Но он не слышал ее возгласа и спокойно исчез.
— Почему этот человек здесь? — схватила она за руку Теплухина. — Зачем он к вам приходил?
— Это сын нашего рабочего-кожевника из Ольшанки. Почему он вас так интересует? Вы что, — знаете его, Ирина Львовна?
— Знаю. Зачем он сюда приходил? — упрямо повторила свой вопрос Ириша.
Иван Митрофанович внутренне насторожился:
— Он просил за своего отца: обычное житейское дело.
— Вы с ним сейчас уходите?
— Да, на одну минуту. Оформить кое-что. А в чем дело, Ирина Львовна? — старался говорить он как можно веселей и непринужденней, влезая в шубу, принесенную подоспевшей горничной.
— Можно вас на одну минуту сюда? — увела его Ириша в коридор, где никто не мог их слышать. — Вы знаете этого человека, Иван Митрофанович?.. Давно? С таких пор?
— Да как сказать собственно?.. Знаю и не знаю. Ну, так же, как сотню других, которых видел в своей жизни случайно раз-другой, — уклончиво ответил Иван Митрофанович.
— Он шпик из охранки! — горячо, так, что выступила непрошенная слеза в глазу, сказала Ириша. — Остерегайтесь его.
— Вот так штука!
Она увидела побагровевшее во всю ширь теплухинское лицо, на котором, как нашлепка, смешно выделялся теперь уцелевший от краски смущения шафранный коротенький нос.

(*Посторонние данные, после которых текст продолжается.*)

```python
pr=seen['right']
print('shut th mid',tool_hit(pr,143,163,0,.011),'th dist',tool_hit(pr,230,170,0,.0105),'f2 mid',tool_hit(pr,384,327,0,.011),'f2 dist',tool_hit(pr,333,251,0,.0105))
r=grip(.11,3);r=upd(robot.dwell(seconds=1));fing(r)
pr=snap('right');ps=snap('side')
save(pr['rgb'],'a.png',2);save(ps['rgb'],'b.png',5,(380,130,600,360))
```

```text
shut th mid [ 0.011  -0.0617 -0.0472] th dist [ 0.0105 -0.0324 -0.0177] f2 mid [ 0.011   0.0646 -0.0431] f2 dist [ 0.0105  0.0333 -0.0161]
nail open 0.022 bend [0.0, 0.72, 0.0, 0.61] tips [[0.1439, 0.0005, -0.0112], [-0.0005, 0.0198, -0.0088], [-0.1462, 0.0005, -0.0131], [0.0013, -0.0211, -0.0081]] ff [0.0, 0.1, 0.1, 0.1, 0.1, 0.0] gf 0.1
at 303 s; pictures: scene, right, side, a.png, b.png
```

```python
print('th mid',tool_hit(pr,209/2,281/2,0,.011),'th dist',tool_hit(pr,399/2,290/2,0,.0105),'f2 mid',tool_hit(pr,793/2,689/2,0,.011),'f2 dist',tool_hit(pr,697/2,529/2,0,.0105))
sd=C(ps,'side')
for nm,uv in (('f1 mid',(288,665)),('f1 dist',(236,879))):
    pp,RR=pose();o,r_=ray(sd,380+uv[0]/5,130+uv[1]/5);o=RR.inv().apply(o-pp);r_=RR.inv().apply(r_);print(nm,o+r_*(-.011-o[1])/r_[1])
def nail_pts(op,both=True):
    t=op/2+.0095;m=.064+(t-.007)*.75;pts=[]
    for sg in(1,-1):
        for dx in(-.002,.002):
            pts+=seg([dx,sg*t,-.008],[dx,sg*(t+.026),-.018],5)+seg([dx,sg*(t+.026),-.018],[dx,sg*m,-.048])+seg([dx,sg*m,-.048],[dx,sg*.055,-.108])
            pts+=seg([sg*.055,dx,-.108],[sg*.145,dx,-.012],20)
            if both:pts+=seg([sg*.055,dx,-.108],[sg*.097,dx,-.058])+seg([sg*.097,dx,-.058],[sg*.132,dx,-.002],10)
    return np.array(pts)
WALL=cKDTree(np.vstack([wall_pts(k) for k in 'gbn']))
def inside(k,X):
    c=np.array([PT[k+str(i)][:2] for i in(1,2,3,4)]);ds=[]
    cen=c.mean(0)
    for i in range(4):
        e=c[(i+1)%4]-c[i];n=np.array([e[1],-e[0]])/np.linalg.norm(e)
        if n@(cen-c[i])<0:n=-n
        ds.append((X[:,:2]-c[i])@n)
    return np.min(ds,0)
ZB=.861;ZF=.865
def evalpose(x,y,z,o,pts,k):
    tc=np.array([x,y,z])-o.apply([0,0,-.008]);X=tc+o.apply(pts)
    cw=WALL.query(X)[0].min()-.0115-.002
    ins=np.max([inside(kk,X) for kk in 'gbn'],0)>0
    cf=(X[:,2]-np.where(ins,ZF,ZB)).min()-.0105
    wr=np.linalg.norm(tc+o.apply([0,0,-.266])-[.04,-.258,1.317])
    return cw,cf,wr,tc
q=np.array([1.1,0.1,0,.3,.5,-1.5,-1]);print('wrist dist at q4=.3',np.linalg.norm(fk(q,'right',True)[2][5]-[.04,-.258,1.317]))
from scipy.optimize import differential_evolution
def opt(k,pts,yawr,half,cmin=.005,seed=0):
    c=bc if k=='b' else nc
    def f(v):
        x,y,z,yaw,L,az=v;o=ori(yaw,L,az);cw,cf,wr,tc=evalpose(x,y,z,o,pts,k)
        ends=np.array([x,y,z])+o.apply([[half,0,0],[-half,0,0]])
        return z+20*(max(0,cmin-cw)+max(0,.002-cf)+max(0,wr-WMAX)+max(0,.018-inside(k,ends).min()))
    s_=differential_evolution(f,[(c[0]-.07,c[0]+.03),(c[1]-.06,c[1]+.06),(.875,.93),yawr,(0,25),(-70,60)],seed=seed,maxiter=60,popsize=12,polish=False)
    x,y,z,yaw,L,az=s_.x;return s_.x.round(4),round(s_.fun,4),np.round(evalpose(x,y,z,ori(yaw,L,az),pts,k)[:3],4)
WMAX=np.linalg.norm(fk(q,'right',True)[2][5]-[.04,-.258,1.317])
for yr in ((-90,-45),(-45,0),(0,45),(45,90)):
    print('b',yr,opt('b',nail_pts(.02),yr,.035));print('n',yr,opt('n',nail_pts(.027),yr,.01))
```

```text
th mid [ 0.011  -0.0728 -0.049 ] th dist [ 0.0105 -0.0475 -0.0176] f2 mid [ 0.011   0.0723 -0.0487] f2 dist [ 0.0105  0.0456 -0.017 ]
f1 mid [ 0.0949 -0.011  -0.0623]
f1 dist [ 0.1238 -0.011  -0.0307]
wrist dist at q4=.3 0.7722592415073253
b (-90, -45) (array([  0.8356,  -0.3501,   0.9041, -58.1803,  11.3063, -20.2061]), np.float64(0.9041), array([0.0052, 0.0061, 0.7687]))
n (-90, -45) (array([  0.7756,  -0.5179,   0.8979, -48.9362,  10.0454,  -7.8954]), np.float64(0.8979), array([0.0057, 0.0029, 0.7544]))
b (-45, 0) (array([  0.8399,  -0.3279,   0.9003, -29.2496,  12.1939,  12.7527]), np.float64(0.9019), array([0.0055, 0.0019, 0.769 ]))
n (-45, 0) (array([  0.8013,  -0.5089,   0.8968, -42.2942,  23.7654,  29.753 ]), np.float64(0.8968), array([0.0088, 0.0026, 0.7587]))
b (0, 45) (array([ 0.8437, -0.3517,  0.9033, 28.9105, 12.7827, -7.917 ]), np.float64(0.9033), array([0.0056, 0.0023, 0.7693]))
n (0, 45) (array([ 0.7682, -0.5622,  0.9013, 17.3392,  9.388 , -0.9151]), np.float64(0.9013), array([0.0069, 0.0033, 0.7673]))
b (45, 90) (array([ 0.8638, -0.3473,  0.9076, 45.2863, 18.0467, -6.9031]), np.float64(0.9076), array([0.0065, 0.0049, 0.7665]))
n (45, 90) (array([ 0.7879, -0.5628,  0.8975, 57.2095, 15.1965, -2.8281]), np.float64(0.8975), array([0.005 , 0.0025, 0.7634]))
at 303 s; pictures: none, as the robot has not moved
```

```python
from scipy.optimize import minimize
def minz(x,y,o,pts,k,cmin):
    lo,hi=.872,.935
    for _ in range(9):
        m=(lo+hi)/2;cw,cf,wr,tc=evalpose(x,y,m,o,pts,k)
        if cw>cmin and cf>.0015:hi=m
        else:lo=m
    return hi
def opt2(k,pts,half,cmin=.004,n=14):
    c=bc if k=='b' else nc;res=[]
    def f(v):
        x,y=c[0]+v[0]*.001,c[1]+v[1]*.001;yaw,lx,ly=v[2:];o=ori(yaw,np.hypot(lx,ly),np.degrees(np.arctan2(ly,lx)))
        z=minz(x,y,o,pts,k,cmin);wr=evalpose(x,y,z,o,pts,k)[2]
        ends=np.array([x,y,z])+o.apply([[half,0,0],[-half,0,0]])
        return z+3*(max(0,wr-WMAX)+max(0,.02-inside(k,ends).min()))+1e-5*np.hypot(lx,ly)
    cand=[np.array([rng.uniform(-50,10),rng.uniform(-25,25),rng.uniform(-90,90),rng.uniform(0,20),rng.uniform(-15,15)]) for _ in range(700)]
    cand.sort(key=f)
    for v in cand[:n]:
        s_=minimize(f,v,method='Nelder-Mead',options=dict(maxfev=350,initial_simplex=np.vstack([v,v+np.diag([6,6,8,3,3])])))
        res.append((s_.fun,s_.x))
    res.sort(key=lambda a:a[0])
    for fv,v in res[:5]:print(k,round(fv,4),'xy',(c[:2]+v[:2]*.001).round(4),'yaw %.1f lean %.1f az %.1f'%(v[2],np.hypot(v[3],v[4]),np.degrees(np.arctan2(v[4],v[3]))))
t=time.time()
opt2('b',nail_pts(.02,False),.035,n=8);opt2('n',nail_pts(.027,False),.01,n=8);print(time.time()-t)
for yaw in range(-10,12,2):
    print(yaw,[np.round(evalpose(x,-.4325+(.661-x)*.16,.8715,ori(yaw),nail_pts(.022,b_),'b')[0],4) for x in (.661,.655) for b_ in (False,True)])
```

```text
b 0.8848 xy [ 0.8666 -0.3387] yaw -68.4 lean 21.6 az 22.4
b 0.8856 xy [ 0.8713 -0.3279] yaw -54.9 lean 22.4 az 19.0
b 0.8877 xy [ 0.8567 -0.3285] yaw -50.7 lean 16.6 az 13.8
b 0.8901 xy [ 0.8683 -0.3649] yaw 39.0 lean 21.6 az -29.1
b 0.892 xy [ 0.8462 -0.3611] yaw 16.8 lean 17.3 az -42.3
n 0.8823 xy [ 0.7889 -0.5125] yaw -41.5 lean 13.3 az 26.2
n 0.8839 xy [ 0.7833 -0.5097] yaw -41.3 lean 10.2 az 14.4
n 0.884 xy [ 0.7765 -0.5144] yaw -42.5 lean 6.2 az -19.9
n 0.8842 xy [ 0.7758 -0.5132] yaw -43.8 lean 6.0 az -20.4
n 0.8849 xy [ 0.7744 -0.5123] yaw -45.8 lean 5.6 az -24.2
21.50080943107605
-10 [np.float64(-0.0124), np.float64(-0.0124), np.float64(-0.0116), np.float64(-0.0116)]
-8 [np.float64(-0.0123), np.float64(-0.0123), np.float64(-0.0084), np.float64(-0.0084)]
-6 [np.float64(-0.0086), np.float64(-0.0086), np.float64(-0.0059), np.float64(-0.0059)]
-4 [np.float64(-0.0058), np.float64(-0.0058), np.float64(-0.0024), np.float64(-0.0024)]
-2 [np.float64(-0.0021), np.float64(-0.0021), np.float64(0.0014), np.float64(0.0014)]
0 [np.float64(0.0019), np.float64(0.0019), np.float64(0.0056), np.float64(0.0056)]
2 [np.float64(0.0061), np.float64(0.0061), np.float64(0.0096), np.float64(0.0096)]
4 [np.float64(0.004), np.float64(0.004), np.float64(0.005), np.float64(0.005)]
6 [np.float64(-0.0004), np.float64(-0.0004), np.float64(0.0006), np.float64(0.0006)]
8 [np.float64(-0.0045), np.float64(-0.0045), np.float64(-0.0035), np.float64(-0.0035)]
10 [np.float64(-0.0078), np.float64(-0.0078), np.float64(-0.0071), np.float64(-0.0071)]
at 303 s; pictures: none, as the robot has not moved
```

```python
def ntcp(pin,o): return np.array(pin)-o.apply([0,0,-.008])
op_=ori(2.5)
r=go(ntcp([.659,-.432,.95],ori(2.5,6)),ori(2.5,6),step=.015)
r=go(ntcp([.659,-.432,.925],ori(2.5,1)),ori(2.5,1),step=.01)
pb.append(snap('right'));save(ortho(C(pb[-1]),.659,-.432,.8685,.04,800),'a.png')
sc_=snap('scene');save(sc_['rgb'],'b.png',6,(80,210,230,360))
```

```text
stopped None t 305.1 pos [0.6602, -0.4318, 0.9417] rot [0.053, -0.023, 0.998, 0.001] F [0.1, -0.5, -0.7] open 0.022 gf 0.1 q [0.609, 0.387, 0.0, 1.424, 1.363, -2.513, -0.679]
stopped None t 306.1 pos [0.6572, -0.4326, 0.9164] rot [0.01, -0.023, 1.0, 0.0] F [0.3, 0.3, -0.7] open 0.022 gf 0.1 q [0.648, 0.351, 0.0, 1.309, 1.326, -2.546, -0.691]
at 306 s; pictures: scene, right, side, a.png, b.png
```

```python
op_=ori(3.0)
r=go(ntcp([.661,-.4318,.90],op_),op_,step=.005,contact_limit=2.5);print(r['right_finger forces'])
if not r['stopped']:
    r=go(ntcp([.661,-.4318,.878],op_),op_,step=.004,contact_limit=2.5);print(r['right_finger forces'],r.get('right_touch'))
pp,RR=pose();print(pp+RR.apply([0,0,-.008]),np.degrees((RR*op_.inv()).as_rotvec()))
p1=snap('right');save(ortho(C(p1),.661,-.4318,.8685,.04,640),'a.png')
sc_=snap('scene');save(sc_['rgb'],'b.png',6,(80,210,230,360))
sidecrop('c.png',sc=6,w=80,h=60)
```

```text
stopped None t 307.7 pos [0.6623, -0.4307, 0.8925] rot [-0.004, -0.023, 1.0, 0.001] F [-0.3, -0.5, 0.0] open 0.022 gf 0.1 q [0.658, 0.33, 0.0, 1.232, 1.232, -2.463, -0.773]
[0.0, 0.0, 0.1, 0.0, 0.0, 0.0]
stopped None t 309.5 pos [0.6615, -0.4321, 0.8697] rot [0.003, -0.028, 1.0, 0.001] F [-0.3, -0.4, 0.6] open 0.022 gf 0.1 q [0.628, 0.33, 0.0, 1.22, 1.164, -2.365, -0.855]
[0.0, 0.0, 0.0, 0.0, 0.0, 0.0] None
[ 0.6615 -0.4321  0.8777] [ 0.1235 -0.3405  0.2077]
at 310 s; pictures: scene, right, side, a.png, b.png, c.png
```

Иван Митрофанович втянул на секунду к зубам свои мясистые губы и тотчас же разжал их наигранной улыбкой искренно недоумевающего человека.
— Боже мой, а вы откуда знаете?
— Знаю, Иван Митрофанович!
— Удивительно, право! Во-первых, этот парень мне никак не страшен: я даже не помню, когда я его до сегодняшнего дня видел…
— Не помните?.. — теперь удивилась уже Ириша: она держала в памяти Федино сообщение, из которого могла вынести совсем другое заключение.
— Конечно, не помню, Ирина Львовна… А во-вторых, каким образом вы можете знать, что он шпик!
— Странно… не помните… — размышляла она вслух.
— Откуда все-таки? — допрашивал Теплухин.
Она, закрыв рукой первые строки, показала ему конец Фединого письма.
— Вот, Иван Митрофанович…
— Действительно странно… — стараясь не выдать своего волнения, хмуро и медленно произнес он. — Надо будет подробно расспросить Калмыкова.
— Обязательно, Иван Митрофанович! Как только приедет.
«Но почему он пишет, что вы Кандушу видели неделю назад, а вы Кандушу не помните?» — чуть было не спросила еще она, но, сама не зная почему, не задала этого вопроса сейчас.